CHICAGO — Eric D. Seals’ search for a permanent home for his video production agency, Digital Cafe, has led him to consider spaces on the city’s South and West sides.
Currently housed in a temporary work space in Streeterville, Seals wants to find a new home for his agency — a spot where his team can plan, film and edit — in the next 12 months, he said. Digital Cafe produces documentaries, videos for corporations, motion graphics, original content and more.
Seals, a Wheaton native, said he’s considering moving his shop to neighborhoods that include Bronzeville, the South Loop, Woodlawn and the West Loop.
Seals’ journey to launch his own company was years in the making. Following his 2008 graduation from Murray State University with a degree in radio/television and minor in business administration, he was hired at his dream company, ESPN, where he worked as a video editor for shows like Sportscenter, PTI and Mike & Mike.
But it was his burgeoning entrepreneurial spirit that ultimately led him to leave ESPN after a few years.
“I personally did not do well knowing how much money I would make by the end of the year,” Seals said. “I felt like if I worked hard I should make more and if I didn’t I should make less.”

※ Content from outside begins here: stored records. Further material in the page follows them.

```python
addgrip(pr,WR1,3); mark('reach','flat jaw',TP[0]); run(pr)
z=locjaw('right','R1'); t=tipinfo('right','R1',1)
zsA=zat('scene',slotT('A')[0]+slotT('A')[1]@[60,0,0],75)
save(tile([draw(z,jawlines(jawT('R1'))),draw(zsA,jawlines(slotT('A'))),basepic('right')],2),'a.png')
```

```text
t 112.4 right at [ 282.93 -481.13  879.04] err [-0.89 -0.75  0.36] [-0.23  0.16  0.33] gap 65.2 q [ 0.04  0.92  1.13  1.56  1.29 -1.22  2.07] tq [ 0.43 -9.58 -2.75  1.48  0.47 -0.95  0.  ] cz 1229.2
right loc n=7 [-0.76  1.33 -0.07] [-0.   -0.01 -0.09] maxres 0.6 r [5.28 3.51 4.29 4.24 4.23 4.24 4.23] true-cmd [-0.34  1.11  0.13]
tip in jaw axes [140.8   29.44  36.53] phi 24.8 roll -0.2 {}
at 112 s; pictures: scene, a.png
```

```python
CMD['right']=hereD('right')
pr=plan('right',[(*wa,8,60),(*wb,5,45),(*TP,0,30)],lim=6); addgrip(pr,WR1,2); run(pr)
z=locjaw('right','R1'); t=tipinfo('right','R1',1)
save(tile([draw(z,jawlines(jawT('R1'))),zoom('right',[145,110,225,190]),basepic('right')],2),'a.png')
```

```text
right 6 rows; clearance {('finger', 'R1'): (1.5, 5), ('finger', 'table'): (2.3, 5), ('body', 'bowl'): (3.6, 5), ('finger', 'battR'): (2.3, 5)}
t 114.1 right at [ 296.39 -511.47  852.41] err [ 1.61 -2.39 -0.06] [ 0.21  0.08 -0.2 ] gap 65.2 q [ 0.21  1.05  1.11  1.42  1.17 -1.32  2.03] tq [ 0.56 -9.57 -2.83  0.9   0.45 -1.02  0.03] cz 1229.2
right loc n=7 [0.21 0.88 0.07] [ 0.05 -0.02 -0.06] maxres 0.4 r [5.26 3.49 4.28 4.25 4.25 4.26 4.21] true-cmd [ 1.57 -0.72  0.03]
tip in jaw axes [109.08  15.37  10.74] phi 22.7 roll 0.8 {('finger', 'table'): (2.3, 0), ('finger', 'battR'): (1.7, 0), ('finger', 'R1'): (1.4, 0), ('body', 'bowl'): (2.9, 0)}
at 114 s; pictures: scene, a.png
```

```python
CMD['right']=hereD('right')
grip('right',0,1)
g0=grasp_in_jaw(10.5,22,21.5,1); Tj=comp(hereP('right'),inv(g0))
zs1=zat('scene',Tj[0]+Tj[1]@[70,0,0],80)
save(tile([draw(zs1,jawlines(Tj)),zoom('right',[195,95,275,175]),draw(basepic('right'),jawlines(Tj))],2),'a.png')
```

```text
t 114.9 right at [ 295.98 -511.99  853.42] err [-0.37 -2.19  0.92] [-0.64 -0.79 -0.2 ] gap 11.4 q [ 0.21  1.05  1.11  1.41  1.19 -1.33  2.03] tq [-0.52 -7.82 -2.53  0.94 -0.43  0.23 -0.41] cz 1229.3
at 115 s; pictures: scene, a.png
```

Seals decided to move back to Chicagoland from Bristol, Conn., where ESPN is headquartered. He hit the ground running producing freelance video projects, filming birthday parties, weddings and corporate events.
After working with several production companies, Seals noticed that few black and brown people were working in the industry — and he wanted to change that. In one particularly jarring incident, Seals said he was told he was hired by one company so owners could receive a tax writeoff by meeting a diversity quota.
“I wasn’t surprised; that’s probably not the first time it happened. It was just the first time someone told me that’s why I was there,” Seals said. “ At that point I decided I wanted to create a video production company that looked like myself with black and brown faces.”
Since launching Digital Cafe in December 2012, Seals said he’s encountered many hurdles. But as he grew his team, his personal workload has decreased significantly. In recent years, the company has work on content for ComEd, Sears Kenmore and Chicago Neighborhood Initiatives Micro Finances Group, among others.
Seals said he doesn’t want Digital Cafe to be known only because it is a black-owned video production company. He wants people to know the agency because of the high-quality work it produces.
“Sometimes vendors don’t want to hire us because they only think that we work on content for black people,” he said. “We do a lot of general market stuff. We do stuff for all types of people. I love working on black content, it’s great, but that’s not the only thing that we do.”
Through Digital Cafe, Seals hopes to fill a void among storytellers and professionals working behind the camera.
“I think it’s so important to not only have a black production company but a production company where people have different backgrounds, from LGBTQ [storytellers], to [those with] an international background,” he said. “Because when you’re telling stories, it’s so important to get the authenticity about what they are talking about.”